Most remarkable is Jenny Beth, a national leader of the grassroots Tea Party movement. She and her husband lost their multi-million dollar business and their home, turned to housekeeping to make ends meet, and were stunned to see taxpayer bailouts for companies who couldn’t keep their own houses in order. Her political beliefs led to action, her action became a cause, and in nine months she would stand on Capitol Hill, delivering her message to countless like-minded Americans.
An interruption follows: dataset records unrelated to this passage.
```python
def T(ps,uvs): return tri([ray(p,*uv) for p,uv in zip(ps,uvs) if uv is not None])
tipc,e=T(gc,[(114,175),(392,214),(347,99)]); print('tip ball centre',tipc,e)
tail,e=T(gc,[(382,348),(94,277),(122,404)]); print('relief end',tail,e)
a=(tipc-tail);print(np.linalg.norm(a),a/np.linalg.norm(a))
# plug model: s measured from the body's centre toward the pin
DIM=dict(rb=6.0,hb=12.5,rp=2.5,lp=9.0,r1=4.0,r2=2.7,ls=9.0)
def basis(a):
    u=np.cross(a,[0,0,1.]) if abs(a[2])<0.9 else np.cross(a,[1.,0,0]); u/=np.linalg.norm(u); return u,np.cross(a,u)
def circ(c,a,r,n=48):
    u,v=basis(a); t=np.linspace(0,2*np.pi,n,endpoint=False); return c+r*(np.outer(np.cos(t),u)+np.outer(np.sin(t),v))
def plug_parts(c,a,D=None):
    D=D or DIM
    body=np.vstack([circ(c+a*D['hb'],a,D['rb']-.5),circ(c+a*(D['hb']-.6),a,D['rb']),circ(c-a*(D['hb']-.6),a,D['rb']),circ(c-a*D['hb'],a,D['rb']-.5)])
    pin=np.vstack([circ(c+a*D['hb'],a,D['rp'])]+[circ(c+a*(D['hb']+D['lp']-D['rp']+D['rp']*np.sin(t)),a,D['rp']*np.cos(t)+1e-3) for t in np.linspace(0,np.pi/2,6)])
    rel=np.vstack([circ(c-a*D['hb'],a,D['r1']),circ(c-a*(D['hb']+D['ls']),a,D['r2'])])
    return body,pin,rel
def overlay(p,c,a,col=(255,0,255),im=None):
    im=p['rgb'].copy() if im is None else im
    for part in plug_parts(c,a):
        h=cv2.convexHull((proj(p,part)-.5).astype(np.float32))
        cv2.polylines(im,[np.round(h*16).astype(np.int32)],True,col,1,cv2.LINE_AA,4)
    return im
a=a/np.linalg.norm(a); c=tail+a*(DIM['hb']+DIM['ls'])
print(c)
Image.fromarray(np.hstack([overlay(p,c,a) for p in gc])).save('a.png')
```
Theirs are stories not unlike millions of others across the country. “Tea Party” is a documentary about those stories and a movement, and it captures the spirit well. For those who attended the 9/12 rally, they will likely see themselves in the film. And for those who could not make it, they will understand what drove so many to Washington.

As Rep. Armey noted last night, Ben Franklin famously was asked at the close of the Constitutional Convention of 1787 whether he and his compatriots created a Republic or a Monarchy.

“A Republic, if you can keep it,” Franklin replied.

Those in the Tea Party movement are striving to keep it. This is their story.